Over Easy is a weekly food column by a 20-something woman who can barely cook an egg and just wants to learn how to throw together an elegant three-course meal for her friends.

Approximately one in 10,000 people is truly, effortlessly cool. That is a statistic I just made up, but I think it sounds right. You can tell who these people are immediately by the way they float through the world like angels, but way cooler, unsullied by pedestrian questions like “How should I look/act/be?” They already know the answers — more than know them, they feel them in the marrow of their bones. They don’t follow trends, they start them. They don’t try to win your approval, they have their own. They are mostly Rihanna and Chloë Sevigny.

As one of the 9,999, I do not know the answers about how to look/act/be, which is why I didn’t know, until I was alerted by my cool co-worker, about a very cool recipe: the winter citrus salad. What? you might be thinking, or shouting angrily at your computer screen. Fruit? In the winter? Get out of here!!! I will not get out, but trust me, I felt the same way.

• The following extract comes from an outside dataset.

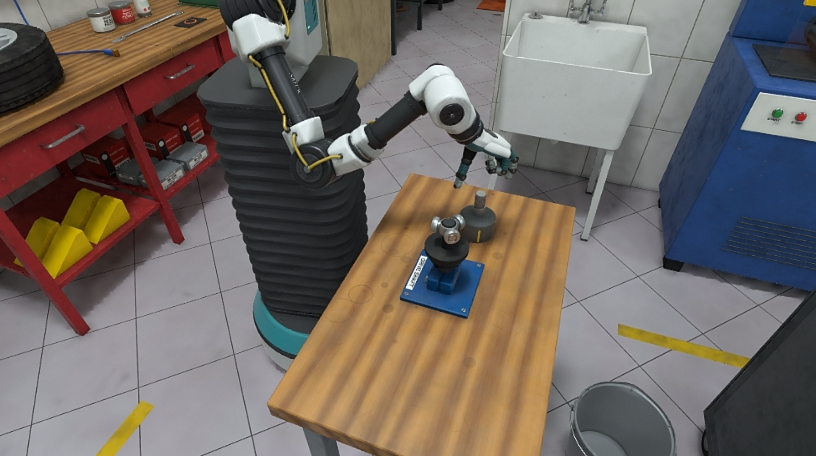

Winter, in my opinion, is a time for heavy, colorless meals that immediately put you to sleep, not light, colorful fruit salads that leave you feeling energized when it’s dark and cold outside. The Universe has a plan for us all, though, and shortly after I dismissed the concept, I was scrolling slack-jawed through the Instagram stories of some friends, but mostly strangers, one night, when I saw that someone had made the same winter citrus salad I had just dismissed. And it looked breezy, elegant, unexpected. Effortlessly cool. I needed to make it.

Don’t just take my word for it. “Uninspired by the produce aisle during winter?” asked Frances Kim of Martha Stewart Living. “Take another look at the citrus section!” Lauryn Tyrell, also of Martha Stewart Living, called grapefruit a “Winter Wonderfood.” After reading through a few different recipes, I decided to make Mark Bittman’s winter citrus salad from the Cooking Channel, because it was the most citrus-centric, and looked the most like the cool salad I had seen on Instagram.

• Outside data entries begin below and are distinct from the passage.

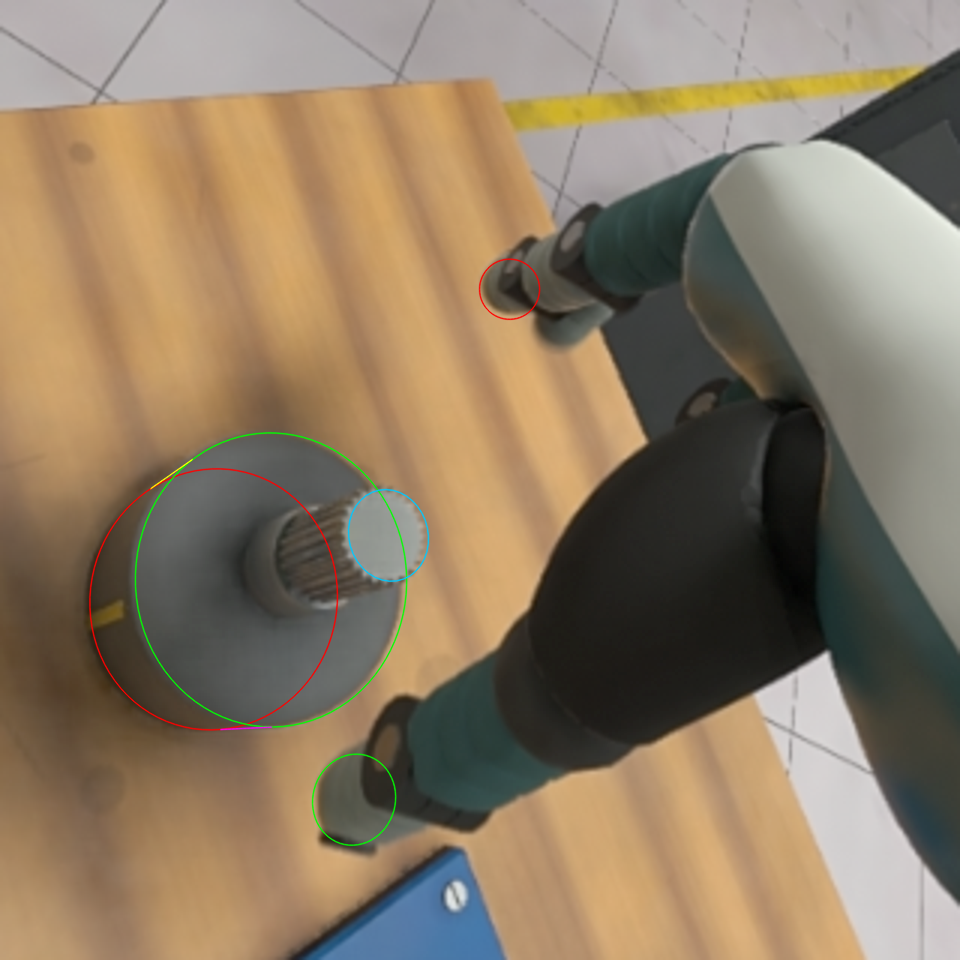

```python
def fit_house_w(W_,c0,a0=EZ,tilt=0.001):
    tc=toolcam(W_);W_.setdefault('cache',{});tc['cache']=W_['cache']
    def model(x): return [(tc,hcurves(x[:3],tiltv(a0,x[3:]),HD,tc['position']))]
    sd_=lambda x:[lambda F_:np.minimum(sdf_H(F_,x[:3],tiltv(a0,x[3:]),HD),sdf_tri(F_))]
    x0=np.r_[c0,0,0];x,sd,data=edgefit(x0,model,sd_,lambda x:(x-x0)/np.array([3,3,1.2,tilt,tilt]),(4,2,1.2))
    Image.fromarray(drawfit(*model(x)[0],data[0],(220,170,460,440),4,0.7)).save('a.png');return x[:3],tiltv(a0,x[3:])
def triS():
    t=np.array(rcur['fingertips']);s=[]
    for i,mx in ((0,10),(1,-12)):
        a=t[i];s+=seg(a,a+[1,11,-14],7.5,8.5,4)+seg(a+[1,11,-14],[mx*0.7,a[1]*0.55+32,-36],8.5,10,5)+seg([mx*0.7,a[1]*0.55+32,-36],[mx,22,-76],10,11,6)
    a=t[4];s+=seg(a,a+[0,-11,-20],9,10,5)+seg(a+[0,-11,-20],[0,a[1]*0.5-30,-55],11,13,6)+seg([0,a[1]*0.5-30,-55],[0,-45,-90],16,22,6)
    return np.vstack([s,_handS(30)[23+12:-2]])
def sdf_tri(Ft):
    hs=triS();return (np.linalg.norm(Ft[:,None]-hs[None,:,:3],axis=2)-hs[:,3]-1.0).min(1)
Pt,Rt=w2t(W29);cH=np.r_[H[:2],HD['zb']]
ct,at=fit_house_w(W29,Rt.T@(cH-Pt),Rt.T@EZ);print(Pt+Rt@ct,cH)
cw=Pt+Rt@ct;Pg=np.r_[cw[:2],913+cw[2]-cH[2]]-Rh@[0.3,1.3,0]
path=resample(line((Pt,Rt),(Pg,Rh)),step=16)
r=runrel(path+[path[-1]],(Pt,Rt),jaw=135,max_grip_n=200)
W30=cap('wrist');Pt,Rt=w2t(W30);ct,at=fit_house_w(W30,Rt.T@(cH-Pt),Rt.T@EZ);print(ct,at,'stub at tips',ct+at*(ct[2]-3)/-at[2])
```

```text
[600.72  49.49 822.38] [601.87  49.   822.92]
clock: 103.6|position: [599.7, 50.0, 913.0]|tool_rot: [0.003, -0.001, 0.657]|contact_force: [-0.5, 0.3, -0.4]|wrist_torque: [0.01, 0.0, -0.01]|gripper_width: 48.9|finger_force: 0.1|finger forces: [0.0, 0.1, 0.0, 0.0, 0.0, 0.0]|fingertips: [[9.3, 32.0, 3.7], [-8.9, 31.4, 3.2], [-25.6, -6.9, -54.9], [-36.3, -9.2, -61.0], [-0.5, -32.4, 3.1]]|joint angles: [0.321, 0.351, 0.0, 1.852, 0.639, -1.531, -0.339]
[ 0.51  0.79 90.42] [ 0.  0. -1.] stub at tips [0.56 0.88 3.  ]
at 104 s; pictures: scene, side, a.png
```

Save for my dentist and my exes, I endeavor to be completely honest with absolutely everyone, which is why I must tell you that it took me two tries to get this seemingly simple salad right. I first attempted it one night when my friends came over for steaks. Bittman puts the total time for making the salad at 10 minutes, so after serving my friends their steaks, I breezed into the kitchen and started peeling a grapefruit, a navel orange, and two blood oranges. This was no small task to accomplish with our kitchen knife, which is as sharp as a cloud. At first, I cut the peel off the grapefruit and then tried to slice it into wheel segments, but ended up mashing most of it into the cutting board. I tried the same with the navel orange, with much the same outcome. As for the blood oranges, I cut them into segments first, with the peel still on, and then cut the peel off each segment. When I was finished, my pile of citrus looked limp and slimy.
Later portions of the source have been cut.